There is a lot of chatting going on in corporate America these days, but not everyone is speaking the same language.
Group chat has been part of the startup culture for years. Young companies with young staff, particularly engineers in Silicon Valley, embrace it as an easy and effective way to communicate and collaborate, but they are hardly the first pioneers.
CompuServe was established as an independent company in 1979 and dominated the 1980's for chat and a host of other early online services. The popular IRC (Internet Relay Chat) and ICB (Internet Citizen's Band) protocols both date from the late 1980s, while one-time chat champion Yahoo Messenger made its debut in 1997.
Typically, chat was popular among technical teams, but was not officially sanctioned. (Ironically, IT employees were often part of those technical teams.)
All that has changed in the past few years as chat has gone mainstream. Slack is currently leading the latest charge, with Microsoft Teams aiming to capture some of Slack's audience. Atlassian, Basecamp, ChatWork and Cisco also have chat offerings in the mix, among many other players.
As group chat infiltrates large corporations, the IT department faces the prospect of how, or even whether, to manage these programs as formal collaboration tools. Should IT pick one program to standardize across the company, or let each department or business unit choose its own tool? How much control should IT assert? How can it maintain compliance without sapping productivity?

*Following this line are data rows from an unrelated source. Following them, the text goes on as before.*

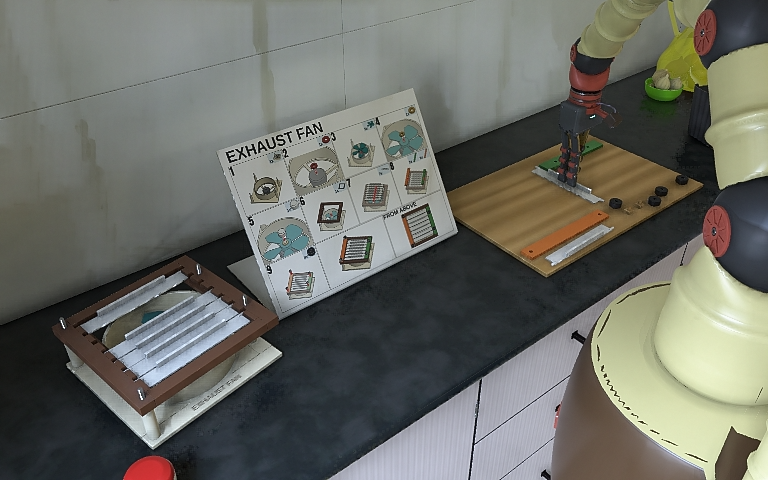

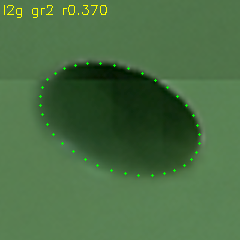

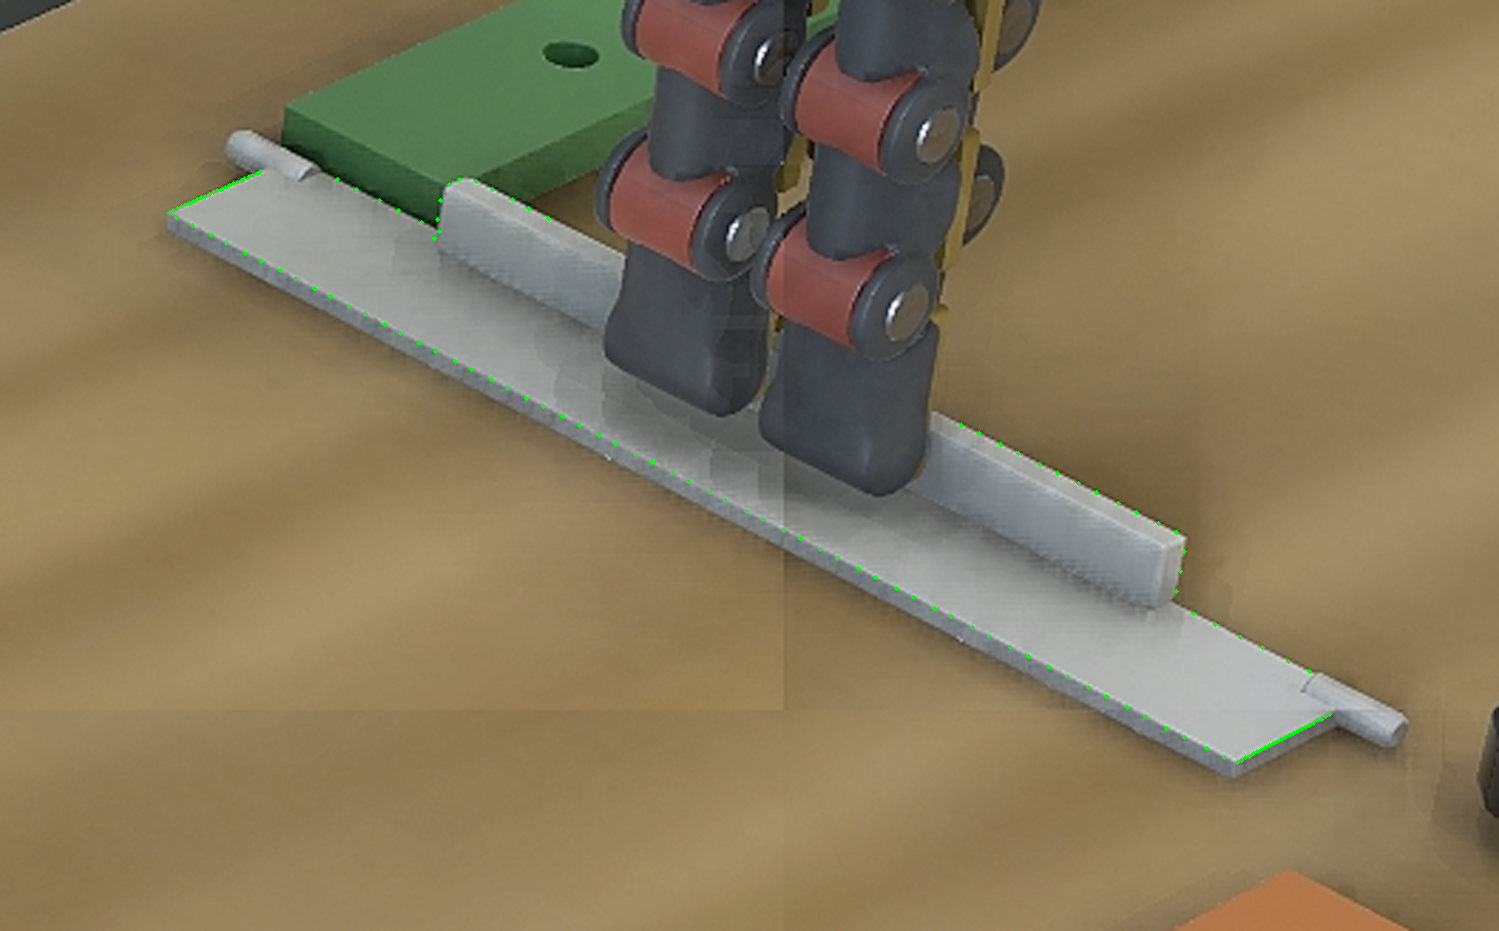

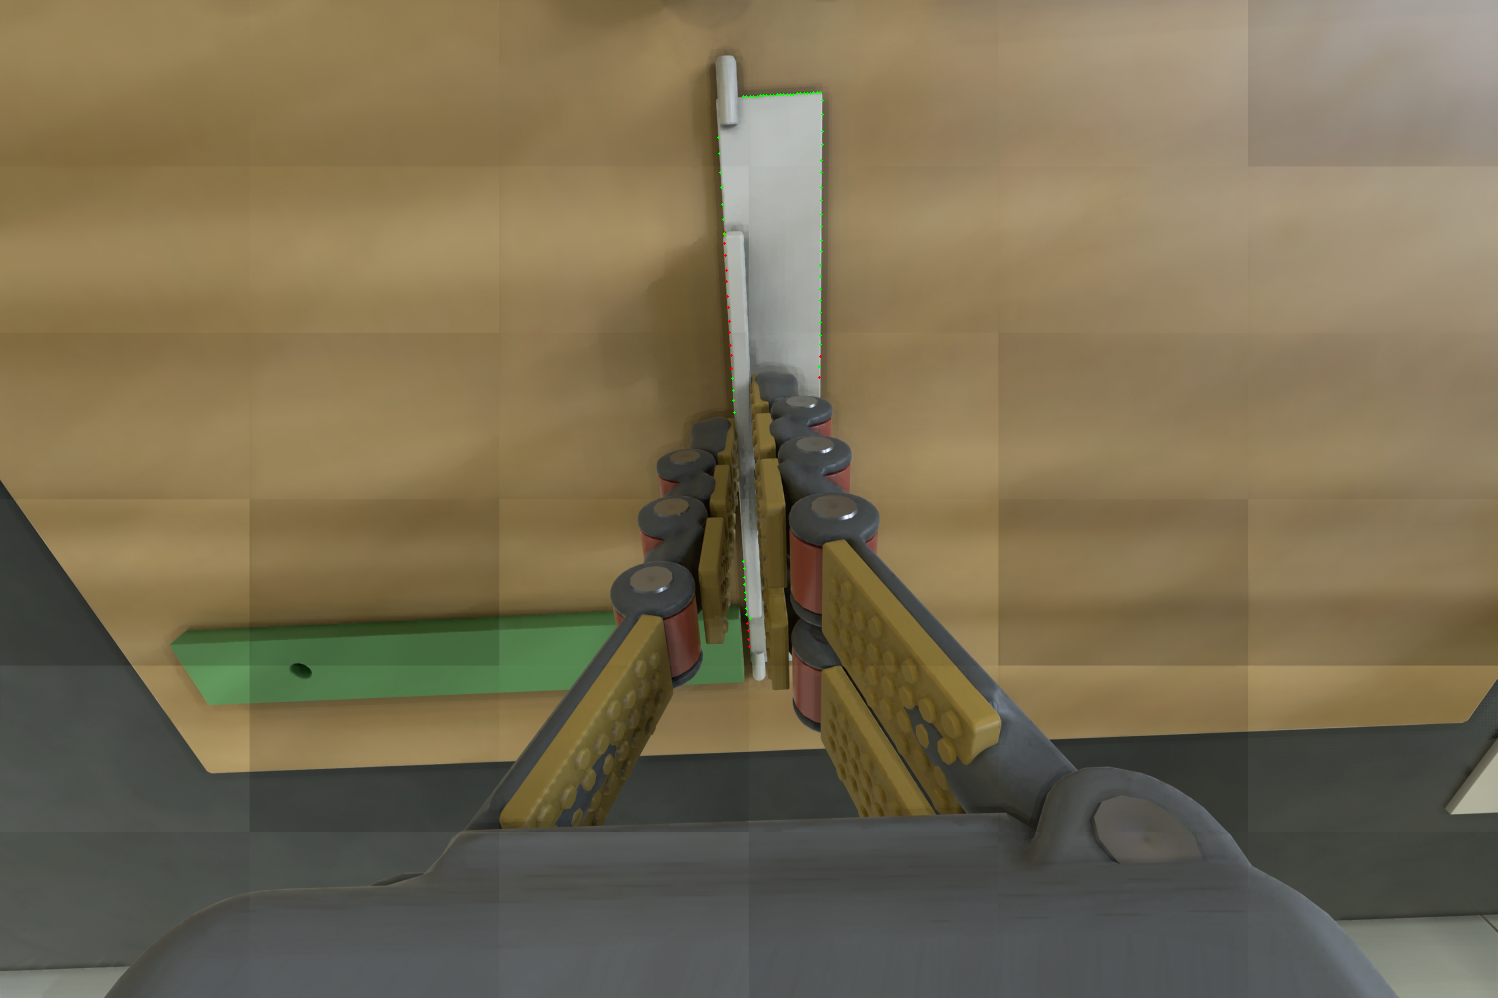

While there's broad agreement that group chat can be a productive collaboration and communications tool, there is also the potential for abuse. "It's called 'Slack' for a reason, right?" quips Andrei Soroker, CEO and founder of Sameroom, a product that aims to connect various chat programs together. "It plays into this idea that you can slack off more efficiently."
In reality, Slack's name evolved from the acronym for "searchable log of all conversation and knowledge," but Soroker's larger point is one shared among many enterprise teams -- group chat can be a powerful collaboration tool, or powerfully distracting.